Biomimetic Supramolecular Fibers Exhibit Water‐Induced Supercontraction

• Published in: Advanced materials (Weinheim) Vol. 30; no. 27; pp. e1707169 - n/a
• Main Authors: Wu, Yuchao, Shah, Darshil U., Wang, Baoyuan, Liu, Ji, Ren, Xiaohe, Ramage, Michael H., Scherman, Oren A.
• Format: Journal Article
• Language: English
• Published: Germany Wiley Subscription Services, Inc 01.07.2018
• Subjects: biomimetic; Biomimetic materials; Damping capacity; Elasticity; Humidity; Materials science; Mechanical properties; Muscles; Proteins; Scanning electron microscopy; Silk; Spiders; supercontraction; supramolecular fibers; Synthetic fibers; supramolecular fibers; supercontraction; biomimetic
• ISSN: 0935-9648; 1521-4095
• DOI: 10.1002/adma.201707169

Spider silk is a fascinating material, combining high strength and elasticity that outperforms most synthetic fibers. Another intriguing feature of spider silk is its ability to “supercontract,” shrinking up to 50% when exposed to water. This is likely on account of the entropy‐driven recoiling of secondary structured proteins when water penetrates the spider silk. In contrast, humidity‐driven contraction in synthetic fibers is difficult to achieve. Here, inspired by the spider silk model, a supercontractile fiber (SCF), which contracts up to 50% of its original length at high humidity, comparable to spider silk, is reported. The fiber exhibits up to 300% uptake of water by volume, confirmed via environmental scanning electron microscopy.
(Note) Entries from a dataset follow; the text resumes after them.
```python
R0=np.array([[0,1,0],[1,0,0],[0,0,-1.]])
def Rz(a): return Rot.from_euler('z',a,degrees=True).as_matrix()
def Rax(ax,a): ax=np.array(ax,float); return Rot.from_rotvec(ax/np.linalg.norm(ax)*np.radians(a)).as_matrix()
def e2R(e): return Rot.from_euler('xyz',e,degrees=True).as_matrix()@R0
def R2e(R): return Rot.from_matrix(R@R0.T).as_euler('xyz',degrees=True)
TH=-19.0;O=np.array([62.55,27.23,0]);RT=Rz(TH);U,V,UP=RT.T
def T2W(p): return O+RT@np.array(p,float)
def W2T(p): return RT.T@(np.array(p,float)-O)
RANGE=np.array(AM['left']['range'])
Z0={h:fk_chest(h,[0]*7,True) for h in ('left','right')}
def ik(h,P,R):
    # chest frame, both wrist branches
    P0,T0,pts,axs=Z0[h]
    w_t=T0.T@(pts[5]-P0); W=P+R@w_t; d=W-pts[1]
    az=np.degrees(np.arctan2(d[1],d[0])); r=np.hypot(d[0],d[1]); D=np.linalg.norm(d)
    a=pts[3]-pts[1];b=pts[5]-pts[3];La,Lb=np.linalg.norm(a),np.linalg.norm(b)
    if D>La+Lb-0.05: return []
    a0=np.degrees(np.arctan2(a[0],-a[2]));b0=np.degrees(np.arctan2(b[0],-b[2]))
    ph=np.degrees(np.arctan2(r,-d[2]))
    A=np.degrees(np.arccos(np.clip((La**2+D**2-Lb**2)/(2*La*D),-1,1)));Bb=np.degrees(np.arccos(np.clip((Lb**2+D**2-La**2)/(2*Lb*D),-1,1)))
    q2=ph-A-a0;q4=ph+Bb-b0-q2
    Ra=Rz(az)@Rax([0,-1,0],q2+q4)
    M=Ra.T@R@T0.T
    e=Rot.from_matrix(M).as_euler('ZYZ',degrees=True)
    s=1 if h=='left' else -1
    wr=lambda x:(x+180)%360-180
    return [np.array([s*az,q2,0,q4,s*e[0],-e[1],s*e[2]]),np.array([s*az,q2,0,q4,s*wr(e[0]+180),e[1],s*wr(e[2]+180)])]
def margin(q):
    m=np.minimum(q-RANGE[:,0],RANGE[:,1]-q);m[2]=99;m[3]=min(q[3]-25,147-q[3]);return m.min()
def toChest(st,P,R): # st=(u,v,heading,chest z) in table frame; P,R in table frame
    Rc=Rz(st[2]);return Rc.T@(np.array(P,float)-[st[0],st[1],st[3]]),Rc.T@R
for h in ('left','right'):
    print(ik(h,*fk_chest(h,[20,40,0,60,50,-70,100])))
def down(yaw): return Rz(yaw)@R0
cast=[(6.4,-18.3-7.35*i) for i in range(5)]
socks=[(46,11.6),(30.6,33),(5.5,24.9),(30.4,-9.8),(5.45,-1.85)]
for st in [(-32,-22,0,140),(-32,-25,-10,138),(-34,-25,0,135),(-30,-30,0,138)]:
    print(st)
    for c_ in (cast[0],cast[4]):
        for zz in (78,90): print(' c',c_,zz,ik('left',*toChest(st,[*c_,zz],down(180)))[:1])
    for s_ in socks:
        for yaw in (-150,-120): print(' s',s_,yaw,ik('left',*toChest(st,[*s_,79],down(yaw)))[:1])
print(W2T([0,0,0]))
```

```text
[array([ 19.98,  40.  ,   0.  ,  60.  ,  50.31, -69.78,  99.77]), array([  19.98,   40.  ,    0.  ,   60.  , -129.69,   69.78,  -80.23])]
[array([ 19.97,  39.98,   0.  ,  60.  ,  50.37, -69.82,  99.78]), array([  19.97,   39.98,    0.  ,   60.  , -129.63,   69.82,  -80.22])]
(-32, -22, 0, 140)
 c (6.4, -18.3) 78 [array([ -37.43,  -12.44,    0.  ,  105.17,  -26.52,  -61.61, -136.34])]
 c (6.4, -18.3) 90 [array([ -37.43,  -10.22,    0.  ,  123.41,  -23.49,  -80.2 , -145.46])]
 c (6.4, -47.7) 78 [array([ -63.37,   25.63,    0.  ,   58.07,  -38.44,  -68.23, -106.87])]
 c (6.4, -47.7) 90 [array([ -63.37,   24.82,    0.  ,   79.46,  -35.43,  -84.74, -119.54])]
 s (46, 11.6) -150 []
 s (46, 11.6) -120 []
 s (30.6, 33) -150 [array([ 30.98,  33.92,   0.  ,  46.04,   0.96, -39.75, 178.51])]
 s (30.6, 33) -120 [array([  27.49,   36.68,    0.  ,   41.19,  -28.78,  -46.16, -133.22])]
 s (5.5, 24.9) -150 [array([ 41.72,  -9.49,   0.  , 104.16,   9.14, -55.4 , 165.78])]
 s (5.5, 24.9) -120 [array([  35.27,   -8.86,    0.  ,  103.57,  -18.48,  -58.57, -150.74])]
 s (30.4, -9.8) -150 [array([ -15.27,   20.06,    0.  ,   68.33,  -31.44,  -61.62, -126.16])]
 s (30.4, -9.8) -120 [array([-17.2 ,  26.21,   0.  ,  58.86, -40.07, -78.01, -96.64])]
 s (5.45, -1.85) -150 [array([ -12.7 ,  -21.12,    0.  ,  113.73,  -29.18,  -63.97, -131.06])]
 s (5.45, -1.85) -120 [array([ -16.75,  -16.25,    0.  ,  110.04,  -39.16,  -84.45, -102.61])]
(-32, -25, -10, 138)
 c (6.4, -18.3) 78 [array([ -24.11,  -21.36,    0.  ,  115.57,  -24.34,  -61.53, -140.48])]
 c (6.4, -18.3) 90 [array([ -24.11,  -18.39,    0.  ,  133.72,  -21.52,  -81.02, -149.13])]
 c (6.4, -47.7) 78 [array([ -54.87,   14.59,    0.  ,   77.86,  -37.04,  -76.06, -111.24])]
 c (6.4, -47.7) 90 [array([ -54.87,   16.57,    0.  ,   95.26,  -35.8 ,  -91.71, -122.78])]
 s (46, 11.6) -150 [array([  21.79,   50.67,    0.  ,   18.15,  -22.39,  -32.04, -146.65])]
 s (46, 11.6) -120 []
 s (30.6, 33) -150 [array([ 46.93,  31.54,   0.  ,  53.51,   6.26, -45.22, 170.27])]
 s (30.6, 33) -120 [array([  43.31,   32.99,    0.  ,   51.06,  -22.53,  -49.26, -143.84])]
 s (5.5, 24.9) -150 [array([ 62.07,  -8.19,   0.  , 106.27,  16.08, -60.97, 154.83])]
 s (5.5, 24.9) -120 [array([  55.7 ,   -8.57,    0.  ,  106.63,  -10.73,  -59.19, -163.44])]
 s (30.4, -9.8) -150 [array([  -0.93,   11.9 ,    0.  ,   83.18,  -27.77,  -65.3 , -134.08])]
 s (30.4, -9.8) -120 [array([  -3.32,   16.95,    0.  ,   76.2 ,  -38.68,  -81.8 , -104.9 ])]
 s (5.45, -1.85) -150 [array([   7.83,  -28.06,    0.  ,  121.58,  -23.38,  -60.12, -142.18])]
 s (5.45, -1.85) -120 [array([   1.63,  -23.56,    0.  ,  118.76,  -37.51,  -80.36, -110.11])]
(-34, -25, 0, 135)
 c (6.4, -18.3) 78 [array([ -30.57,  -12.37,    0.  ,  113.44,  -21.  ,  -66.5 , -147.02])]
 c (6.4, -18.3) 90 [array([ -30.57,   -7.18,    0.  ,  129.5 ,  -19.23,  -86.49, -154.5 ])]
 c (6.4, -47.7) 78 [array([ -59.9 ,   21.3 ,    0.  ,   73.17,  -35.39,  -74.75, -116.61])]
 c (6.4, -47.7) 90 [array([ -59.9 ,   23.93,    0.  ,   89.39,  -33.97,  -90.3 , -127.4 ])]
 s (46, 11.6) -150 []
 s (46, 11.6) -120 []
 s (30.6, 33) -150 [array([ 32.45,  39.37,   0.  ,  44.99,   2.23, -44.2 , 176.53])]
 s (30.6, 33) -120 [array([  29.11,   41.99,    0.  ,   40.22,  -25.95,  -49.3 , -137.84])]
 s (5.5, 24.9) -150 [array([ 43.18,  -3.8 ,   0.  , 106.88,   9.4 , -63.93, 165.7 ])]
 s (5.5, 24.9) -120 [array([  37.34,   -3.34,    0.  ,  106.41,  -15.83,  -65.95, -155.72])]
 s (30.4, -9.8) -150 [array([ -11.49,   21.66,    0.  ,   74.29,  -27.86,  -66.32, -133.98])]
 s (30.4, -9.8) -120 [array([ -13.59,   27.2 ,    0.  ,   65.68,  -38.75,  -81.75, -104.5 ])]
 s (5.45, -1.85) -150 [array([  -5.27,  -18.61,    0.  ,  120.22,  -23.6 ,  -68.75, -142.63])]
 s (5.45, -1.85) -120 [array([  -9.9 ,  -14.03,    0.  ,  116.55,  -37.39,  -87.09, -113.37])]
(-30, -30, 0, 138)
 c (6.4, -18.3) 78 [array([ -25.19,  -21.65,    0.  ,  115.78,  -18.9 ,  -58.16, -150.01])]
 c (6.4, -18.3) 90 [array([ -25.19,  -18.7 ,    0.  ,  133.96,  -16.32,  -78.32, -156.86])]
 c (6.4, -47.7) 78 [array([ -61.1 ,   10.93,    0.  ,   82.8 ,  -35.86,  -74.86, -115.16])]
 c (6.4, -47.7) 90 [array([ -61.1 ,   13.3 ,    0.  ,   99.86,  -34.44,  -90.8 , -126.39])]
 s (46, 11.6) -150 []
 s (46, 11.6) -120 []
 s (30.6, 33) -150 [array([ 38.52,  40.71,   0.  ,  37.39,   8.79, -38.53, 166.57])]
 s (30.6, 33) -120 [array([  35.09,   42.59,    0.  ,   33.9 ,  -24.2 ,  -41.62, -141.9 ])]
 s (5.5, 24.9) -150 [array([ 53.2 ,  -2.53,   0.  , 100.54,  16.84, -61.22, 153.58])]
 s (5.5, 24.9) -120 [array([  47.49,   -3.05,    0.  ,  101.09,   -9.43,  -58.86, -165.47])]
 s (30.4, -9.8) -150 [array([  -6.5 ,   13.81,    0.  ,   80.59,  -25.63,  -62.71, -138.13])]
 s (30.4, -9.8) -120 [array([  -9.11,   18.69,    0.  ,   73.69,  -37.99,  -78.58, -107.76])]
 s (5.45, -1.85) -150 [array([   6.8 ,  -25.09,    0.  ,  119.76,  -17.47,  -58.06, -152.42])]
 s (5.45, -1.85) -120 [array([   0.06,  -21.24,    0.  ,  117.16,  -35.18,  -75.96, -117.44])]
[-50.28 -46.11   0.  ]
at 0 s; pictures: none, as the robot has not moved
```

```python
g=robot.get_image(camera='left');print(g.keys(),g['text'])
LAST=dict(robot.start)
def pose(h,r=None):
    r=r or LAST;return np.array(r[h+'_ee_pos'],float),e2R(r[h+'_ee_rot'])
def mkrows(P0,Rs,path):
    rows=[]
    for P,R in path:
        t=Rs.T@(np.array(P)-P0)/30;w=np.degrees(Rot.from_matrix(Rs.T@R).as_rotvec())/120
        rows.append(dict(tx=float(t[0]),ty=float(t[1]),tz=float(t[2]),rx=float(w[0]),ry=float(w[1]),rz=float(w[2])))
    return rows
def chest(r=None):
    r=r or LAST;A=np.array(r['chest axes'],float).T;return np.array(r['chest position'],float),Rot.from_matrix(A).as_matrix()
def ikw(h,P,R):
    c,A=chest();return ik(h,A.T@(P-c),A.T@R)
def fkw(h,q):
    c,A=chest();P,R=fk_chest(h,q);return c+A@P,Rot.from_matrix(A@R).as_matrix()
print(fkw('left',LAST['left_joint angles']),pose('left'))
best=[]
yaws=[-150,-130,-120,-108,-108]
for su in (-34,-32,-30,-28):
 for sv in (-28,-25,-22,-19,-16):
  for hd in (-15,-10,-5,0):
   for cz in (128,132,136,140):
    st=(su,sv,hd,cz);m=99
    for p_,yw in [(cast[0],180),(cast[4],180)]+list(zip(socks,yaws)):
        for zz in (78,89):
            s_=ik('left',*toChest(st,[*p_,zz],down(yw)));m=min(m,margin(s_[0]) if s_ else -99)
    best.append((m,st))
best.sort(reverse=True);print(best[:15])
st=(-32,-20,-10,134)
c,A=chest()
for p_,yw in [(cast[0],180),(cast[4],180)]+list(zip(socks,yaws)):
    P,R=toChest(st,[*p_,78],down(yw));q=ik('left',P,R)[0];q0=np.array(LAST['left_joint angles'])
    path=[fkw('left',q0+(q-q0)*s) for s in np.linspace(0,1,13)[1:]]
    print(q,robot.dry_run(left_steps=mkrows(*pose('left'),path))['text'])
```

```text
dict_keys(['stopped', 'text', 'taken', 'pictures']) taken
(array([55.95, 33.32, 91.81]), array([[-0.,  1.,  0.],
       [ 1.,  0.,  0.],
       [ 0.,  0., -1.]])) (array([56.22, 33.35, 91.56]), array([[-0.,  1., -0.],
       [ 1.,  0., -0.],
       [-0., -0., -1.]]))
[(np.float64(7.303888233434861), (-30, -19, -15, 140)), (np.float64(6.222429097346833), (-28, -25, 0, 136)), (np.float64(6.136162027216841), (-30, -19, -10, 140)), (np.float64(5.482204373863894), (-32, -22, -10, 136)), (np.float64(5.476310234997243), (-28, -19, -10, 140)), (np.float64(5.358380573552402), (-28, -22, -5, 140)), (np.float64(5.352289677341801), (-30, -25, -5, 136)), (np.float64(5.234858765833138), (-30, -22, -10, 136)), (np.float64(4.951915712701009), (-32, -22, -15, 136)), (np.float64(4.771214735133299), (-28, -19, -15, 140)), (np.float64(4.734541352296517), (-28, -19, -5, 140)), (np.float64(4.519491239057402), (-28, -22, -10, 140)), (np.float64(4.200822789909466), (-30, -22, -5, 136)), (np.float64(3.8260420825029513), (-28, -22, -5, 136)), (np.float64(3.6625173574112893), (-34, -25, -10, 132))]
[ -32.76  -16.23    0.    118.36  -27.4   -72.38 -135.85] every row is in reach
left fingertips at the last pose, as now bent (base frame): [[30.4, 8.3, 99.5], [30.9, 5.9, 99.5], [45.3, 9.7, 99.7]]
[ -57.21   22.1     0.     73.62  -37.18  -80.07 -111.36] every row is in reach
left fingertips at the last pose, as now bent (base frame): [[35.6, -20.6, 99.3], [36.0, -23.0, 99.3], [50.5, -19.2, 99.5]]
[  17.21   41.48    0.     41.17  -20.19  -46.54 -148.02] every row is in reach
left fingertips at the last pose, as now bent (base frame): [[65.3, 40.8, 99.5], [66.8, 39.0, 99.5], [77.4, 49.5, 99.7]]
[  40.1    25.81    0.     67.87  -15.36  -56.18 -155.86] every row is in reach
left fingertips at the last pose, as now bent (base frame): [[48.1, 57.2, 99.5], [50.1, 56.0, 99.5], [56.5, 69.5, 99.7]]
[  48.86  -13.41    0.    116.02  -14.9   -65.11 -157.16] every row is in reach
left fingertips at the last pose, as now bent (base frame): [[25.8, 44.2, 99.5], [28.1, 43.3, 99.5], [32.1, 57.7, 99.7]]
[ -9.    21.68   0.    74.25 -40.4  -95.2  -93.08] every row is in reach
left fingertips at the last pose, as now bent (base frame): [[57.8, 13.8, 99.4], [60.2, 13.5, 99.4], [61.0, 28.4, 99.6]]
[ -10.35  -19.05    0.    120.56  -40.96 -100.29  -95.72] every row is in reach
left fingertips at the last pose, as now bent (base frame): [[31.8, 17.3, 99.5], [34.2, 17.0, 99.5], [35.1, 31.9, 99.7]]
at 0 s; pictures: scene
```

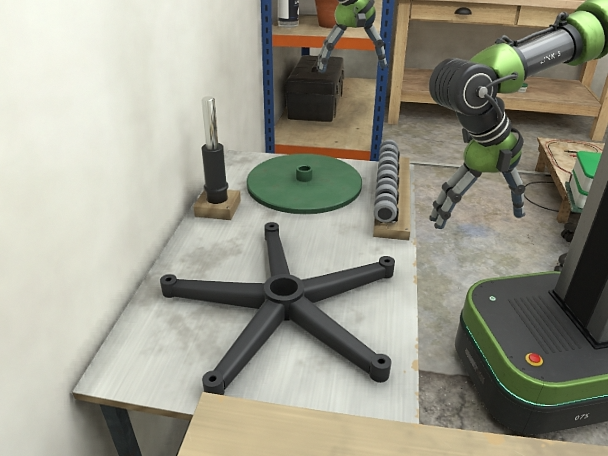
Interestingly, the SCF exhibits tunable mechanical properties by varying humidity, which is reflected by the prolonged failure strain and the reversible damping capacity. This smart supramolecular fiber material provides a new opportunity of fabricating biomimetic muscle for diverse applications. A spider‐silk‐inspired supramolecular fiber, spun from a hydrogel (98 wt% water) at room‐temperature, is reported, which exhibits water‐induced supercontraction of up to 50%, tunability in mechanical properties with humidity, and high damping capacity of 75%.